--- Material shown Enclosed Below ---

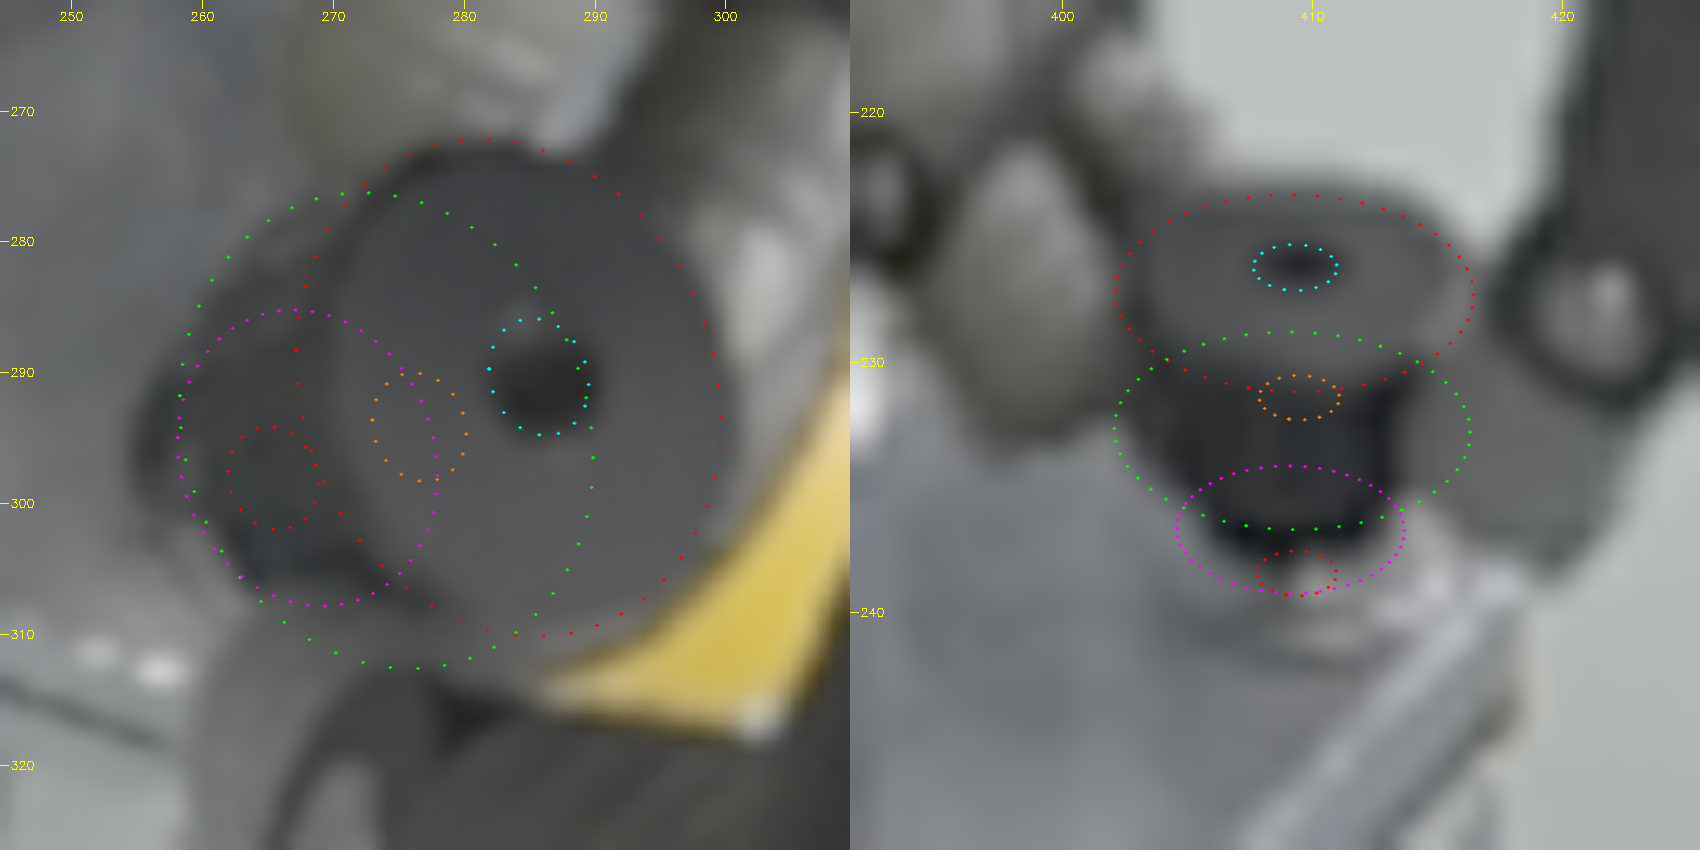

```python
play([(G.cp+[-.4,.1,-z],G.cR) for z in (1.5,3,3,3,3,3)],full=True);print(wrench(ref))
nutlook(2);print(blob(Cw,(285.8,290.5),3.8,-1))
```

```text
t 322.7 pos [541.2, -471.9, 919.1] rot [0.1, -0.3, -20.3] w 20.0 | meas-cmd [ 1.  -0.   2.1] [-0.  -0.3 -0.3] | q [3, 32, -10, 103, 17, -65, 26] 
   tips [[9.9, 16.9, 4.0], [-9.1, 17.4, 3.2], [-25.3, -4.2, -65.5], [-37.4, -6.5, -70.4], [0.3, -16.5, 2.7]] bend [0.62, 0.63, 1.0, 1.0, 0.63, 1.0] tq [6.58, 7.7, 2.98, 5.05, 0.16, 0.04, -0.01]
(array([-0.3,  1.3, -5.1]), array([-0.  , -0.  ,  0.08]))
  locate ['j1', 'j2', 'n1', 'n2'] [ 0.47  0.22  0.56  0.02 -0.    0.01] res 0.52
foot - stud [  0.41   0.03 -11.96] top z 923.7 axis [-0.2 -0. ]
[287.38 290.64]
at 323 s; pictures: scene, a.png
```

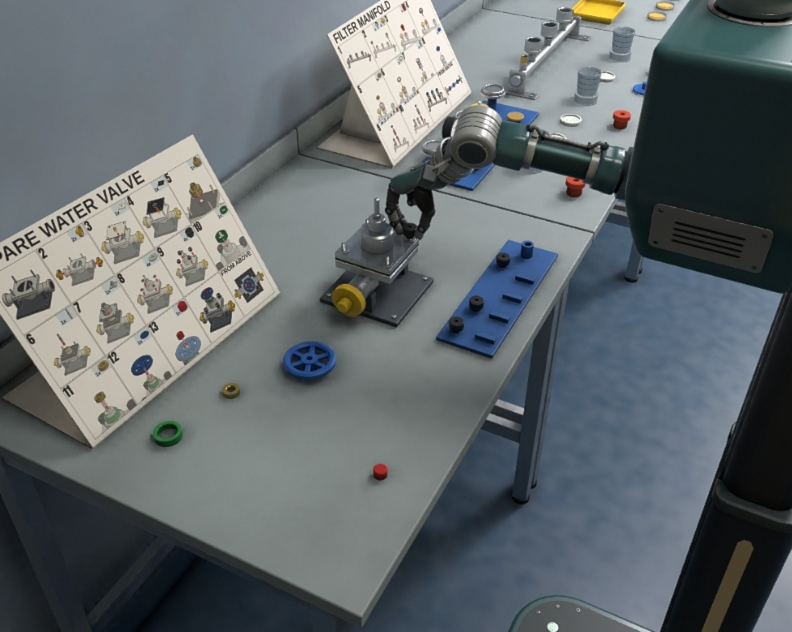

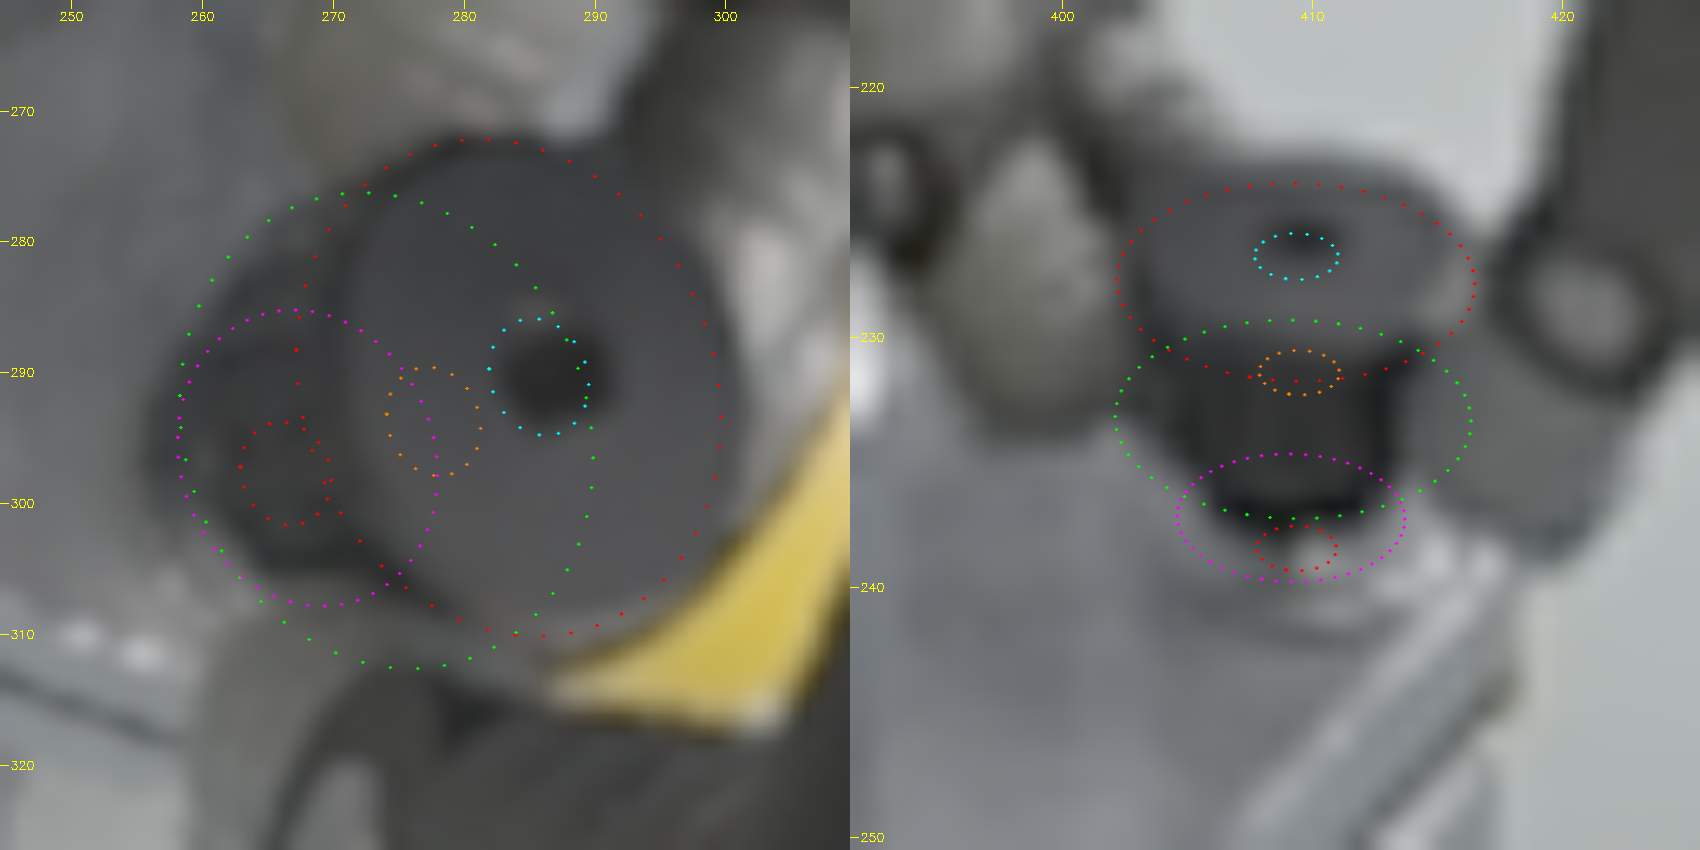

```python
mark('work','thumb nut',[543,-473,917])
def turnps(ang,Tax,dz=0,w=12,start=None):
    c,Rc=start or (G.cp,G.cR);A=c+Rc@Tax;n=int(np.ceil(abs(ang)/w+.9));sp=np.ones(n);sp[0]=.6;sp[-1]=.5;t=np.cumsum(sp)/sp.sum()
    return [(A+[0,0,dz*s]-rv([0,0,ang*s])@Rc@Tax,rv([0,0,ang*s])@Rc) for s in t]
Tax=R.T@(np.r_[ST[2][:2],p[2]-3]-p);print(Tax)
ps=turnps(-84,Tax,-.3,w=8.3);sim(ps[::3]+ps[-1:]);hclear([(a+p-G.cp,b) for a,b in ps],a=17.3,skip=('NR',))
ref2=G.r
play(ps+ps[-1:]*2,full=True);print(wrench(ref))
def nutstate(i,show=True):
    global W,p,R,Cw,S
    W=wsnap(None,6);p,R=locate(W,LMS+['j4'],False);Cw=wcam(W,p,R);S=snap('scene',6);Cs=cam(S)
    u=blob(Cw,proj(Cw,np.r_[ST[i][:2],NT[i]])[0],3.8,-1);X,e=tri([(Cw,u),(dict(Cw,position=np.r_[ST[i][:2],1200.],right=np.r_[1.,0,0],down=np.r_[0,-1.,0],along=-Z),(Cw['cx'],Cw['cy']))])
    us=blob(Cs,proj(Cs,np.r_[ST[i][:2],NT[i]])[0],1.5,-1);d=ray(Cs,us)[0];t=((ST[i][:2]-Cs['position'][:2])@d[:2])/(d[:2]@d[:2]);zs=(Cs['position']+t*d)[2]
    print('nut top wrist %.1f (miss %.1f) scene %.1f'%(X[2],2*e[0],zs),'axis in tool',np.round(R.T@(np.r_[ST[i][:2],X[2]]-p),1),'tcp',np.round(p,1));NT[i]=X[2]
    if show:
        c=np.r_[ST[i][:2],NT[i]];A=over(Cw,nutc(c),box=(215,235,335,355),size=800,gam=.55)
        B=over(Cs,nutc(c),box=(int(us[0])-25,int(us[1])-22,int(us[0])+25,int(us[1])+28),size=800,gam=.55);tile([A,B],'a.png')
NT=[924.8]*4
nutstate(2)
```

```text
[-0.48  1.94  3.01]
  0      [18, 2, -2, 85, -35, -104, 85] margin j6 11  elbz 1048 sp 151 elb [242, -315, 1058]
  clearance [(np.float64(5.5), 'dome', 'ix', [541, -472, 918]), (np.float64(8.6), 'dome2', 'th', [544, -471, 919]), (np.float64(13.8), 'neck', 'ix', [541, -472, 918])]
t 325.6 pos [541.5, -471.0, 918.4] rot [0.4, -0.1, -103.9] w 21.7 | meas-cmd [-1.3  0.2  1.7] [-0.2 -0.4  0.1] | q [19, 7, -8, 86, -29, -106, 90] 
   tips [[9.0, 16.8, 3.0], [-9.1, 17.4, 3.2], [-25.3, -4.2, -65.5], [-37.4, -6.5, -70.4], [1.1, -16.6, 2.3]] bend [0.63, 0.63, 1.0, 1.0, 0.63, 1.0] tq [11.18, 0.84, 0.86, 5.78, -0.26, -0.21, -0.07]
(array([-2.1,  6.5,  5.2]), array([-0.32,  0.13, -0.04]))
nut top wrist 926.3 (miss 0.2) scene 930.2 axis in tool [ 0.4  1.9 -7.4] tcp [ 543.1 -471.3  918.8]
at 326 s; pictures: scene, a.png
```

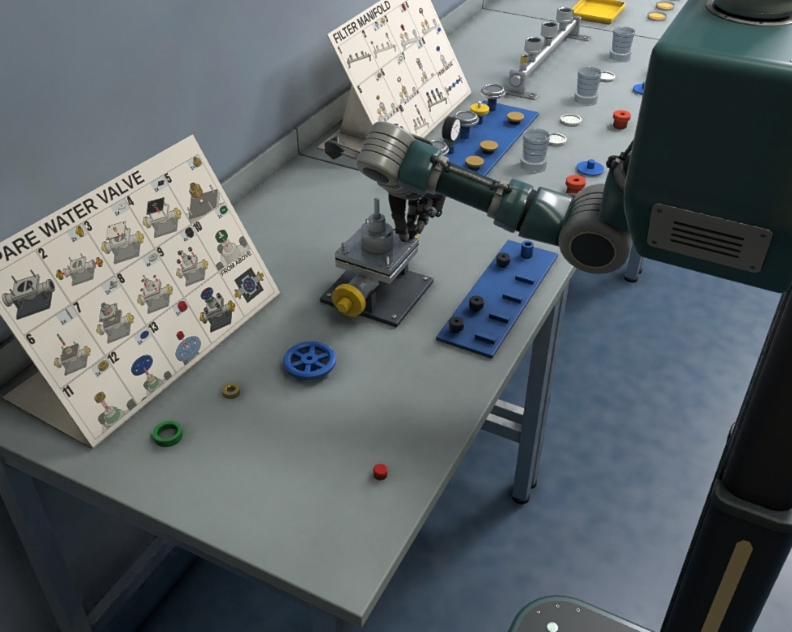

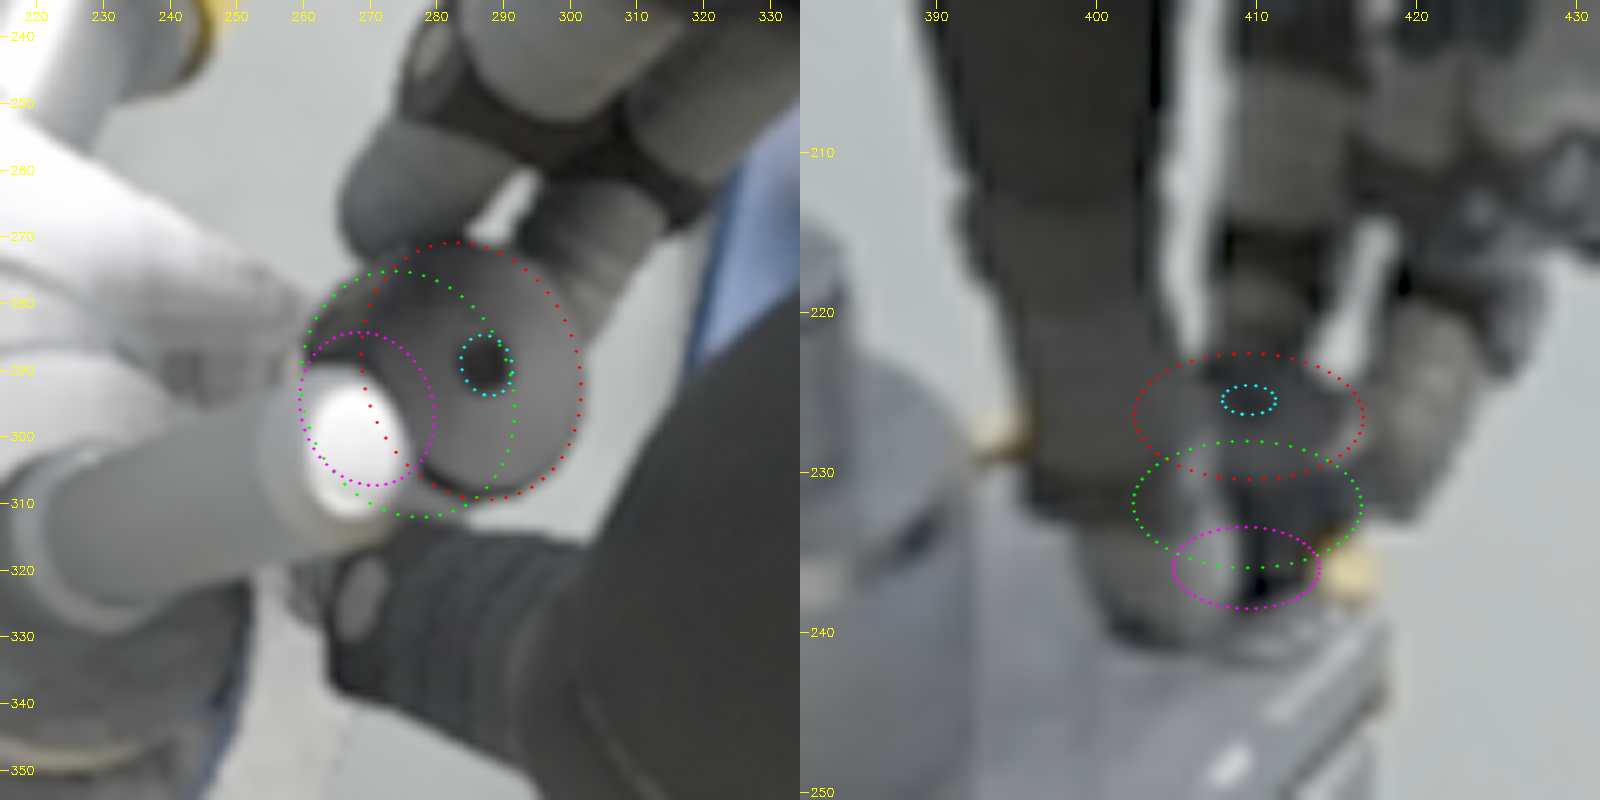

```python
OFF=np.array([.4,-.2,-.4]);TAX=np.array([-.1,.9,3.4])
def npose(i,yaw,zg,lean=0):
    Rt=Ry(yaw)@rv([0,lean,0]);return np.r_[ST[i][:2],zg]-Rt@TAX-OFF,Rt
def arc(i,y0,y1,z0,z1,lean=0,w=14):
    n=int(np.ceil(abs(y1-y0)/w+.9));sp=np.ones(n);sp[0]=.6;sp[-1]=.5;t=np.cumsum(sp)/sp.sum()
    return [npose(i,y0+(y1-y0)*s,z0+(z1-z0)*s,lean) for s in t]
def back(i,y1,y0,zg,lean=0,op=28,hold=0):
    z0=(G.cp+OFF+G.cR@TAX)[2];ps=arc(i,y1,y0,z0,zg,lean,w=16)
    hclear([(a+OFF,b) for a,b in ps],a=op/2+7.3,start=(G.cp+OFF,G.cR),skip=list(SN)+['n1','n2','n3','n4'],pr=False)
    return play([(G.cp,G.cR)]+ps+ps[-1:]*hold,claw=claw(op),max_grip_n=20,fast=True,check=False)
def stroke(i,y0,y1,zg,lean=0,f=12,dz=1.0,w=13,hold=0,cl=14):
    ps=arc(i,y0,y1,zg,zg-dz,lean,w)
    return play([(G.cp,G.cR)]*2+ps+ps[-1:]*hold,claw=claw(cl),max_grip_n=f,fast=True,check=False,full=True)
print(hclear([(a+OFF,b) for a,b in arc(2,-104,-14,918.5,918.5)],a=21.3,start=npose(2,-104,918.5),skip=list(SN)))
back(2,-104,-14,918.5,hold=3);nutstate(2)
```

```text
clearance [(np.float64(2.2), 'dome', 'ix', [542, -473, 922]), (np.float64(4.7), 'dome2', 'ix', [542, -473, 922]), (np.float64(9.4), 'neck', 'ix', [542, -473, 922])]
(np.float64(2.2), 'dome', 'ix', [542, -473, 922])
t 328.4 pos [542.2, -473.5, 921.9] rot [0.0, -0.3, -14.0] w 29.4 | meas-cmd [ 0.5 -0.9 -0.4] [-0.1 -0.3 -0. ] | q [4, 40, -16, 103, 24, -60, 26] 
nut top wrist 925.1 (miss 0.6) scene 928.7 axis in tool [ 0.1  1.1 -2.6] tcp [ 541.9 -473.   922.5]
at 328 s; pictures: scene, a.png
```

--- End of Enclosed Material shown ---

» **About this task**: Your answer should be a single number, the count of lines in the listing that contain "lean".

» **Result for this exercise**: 8